Инночка аж остолбенеть забыла – обернулась. Перед ней стоял мужчина ее мечты: не слишком высокий, донельзя ухоженный, в дорогих очках. Мужчина с плаката… И тут до нее дошло, что именно он сказал.
– Да как вы смеете?!
– Я не совсем то имел в виду, просто у моей старшей дочери такой же… как бы это выразить…
– Бампер? Буфера? – рассвирепела Инночка. – И что это значит – не совсем?!
– Это значит, что вашими прелестями я бы не отказался воспользоваться и по прямому назначению! – нагло заявил голливудский красавец.
Она беспомощно оглянулась. Никто из продавщиц и не собирался обрывать явно перспективного клиента. И тогда она сделала то, чего не делала никогда в жизни, – с размаху (и откуда сила-то!) смазала этого голливудского красавца кулаком прямо по дорогущим французским очкам. А подумав секунду, добавила с другой стороны.
Уносясь, как трепетная лань, из застывшей в немой сцене «Грации», Инночка хохотала как безумная, сквозь смех приговаривая: «Подставь левую, подставь левую, козел!»
Колготки пришлось купить в дешевом ларьке. Дома она снова (зачем? от обиды, наверное) достала из ящика письмо.

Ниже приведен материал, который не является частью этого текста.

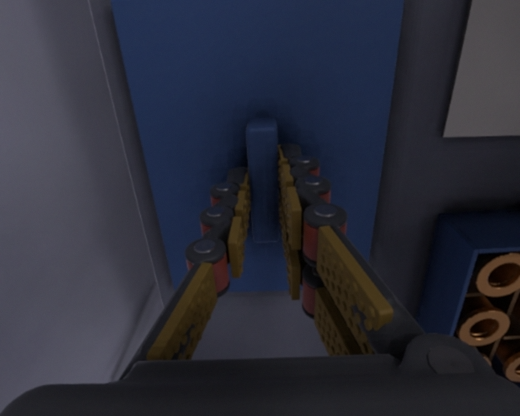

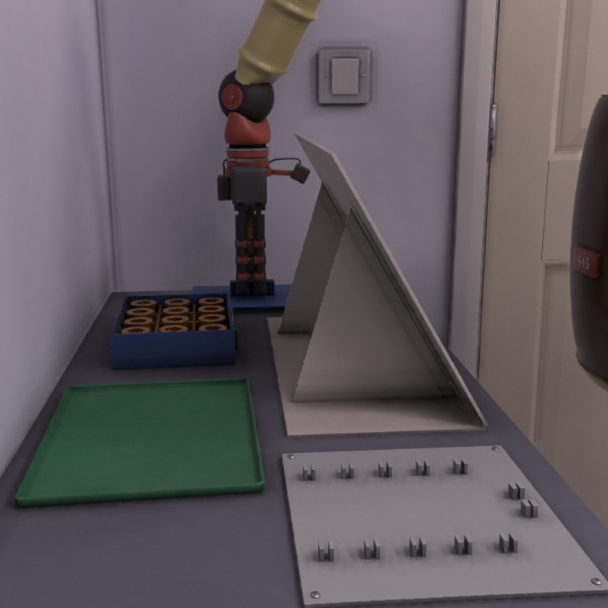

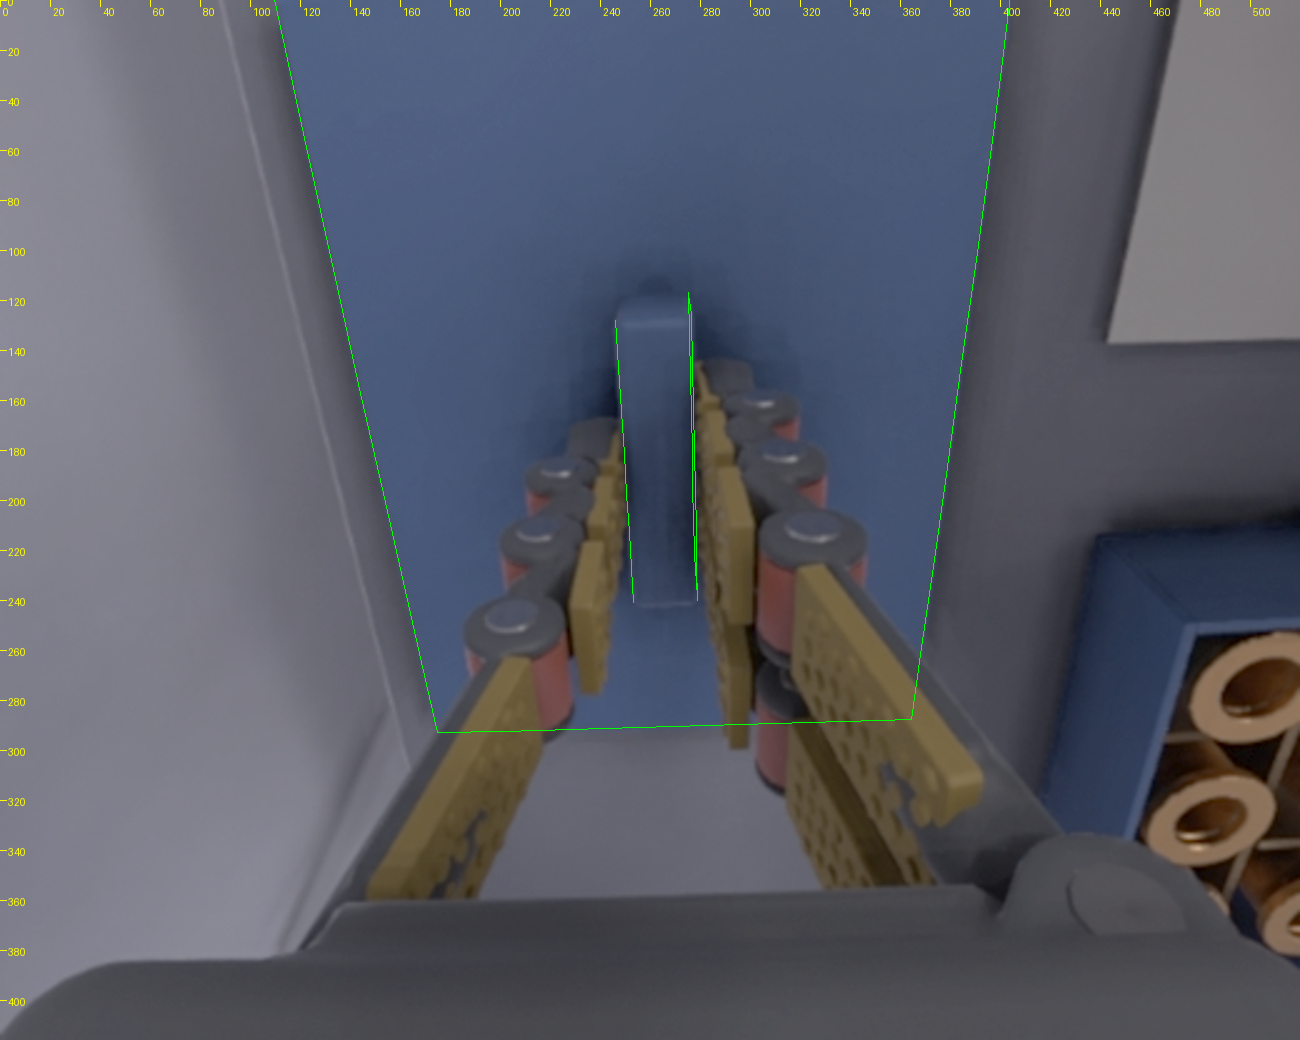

«В палатке так холодно, что кажется, что тепло. Если какое-то время лежать не двигаясь и сосредоточиться, то кажется, что ты лежишь рядом, прижавшись к моему животу спиной, а я тебя обнимаю. И нам так хорошо вместе, что не хочется разговаривать, даже дышать. Я знаю, ты обязательно сейчас думаешь обо мне, а не пишешь потому, что занята. Или потому, что уже забыла, как писать рукой, на работе все же на компьютере делали. А еще я хочу посадить тебя к себе на колени и показать какой-нибудь из „Doom“ – желательно последний, и чтобы комп помощнее и видеокарта покруче. Тогда ты будешь инстинктивно уклоняться от противников, а я буду сидеть смирно-смирно, и ты сама будешь касаться меня плечами и волосами. Я люблю тебя. Так люблю, что даже по имени не могу себя заставить тебя называть. Заставлю: Инна. Инночка. Моя Инночка».